GasLog Ltd, LNG shipowner and parent of the publicly traded partnership, saw an upgrade from Citi today as dropdowns from the parent look more promising.

Shipping research analyst Chris Wetherbee bumped up production forecasts for global LNG production to 194 million tonnes per annum (mtpa) by 2022, compared to an earlier forecast of 153 mtpa.

Along with increasing cargoes, ship supply appears manageable, with some 119 newbuildings expected to be deliveried.

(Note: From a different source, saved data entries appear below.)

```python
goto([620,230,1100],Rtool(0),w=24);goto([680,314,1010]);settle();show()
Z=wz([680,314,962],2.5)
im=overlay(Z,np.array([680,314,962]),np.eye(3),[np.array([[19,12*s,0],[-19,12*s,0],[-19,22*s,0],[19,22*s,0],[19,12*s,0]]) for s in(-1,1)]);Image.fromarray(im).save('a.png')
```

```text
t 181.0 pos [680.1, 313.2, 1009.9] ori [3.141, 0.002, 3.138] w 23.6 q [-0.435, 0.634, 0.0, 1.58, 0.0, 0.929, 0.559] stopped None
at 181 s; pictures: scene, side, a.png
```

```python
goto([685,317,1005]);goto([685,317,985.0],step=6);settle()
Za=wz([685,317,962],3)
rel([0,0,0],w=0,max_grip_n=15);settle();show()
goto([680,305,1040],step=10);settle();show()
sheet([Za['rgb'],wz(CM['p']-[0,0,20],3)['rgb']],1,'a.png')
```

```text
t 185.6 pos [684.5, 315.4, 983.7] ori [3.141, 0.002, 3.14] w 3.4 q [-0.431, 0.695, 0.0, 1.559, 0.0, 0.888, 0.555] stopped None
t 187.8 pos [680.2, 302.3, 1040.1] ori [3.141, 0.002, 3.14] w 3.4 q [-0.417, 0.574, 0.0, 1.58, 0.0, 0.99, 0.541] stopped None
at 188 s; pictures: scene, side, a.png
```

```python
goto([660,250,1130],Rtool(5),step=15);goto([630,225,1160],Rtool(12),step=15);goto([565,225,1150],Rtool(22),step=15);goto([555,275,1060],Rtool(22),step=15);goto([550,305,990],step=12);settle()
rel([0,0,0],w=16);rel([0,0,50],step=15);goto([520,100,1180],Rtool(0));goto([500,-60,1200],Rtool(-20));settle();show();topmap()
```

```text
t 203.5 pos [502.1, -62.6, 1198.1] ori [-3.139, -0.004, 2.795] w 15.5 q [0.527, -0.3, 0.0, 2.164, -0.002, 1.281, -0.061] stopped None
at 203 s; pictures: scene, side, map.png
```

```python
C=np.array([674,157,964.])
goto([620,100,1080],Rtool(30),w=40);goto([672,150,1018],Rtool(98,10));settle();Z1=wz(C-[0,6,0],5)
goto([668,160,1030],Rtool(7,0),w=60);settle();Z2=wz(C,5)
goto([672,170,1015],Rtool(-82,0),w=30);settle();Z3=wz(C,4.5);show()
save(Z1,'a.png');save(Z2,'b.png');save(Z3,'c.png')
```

More of those newbuildings are likewise seeing slippage to "be better aligned with the expected liquefaction ramp."

The "LNG carrier (market) is beginning to turn the corner from 2016's trough." Wetherbee said.

At the owner level, Wetherbee upgraded Peter Livanos-led GasLog to 'buy' with a $19 target. Improving fundamentals for LNG rates should create more opportunities to drop down some of the 23 on-the-water ships or five newbuildings to the partnership.

With investor appetite for marine partnerships returning, GasLog Partners may be able to raise new capital for those dropdowns. In turn, GasLog will be able to reduce its $2.6bn in debt and enjoy higher distributions from the partnership.

"The equity markets have reopened for GasLog's (partnership), allowing for dropdowns from GasLog to the (partnership) to resume," Wetherbee said. "with associated distribution increases and equity releases up from the partnership to GasLog Ltd."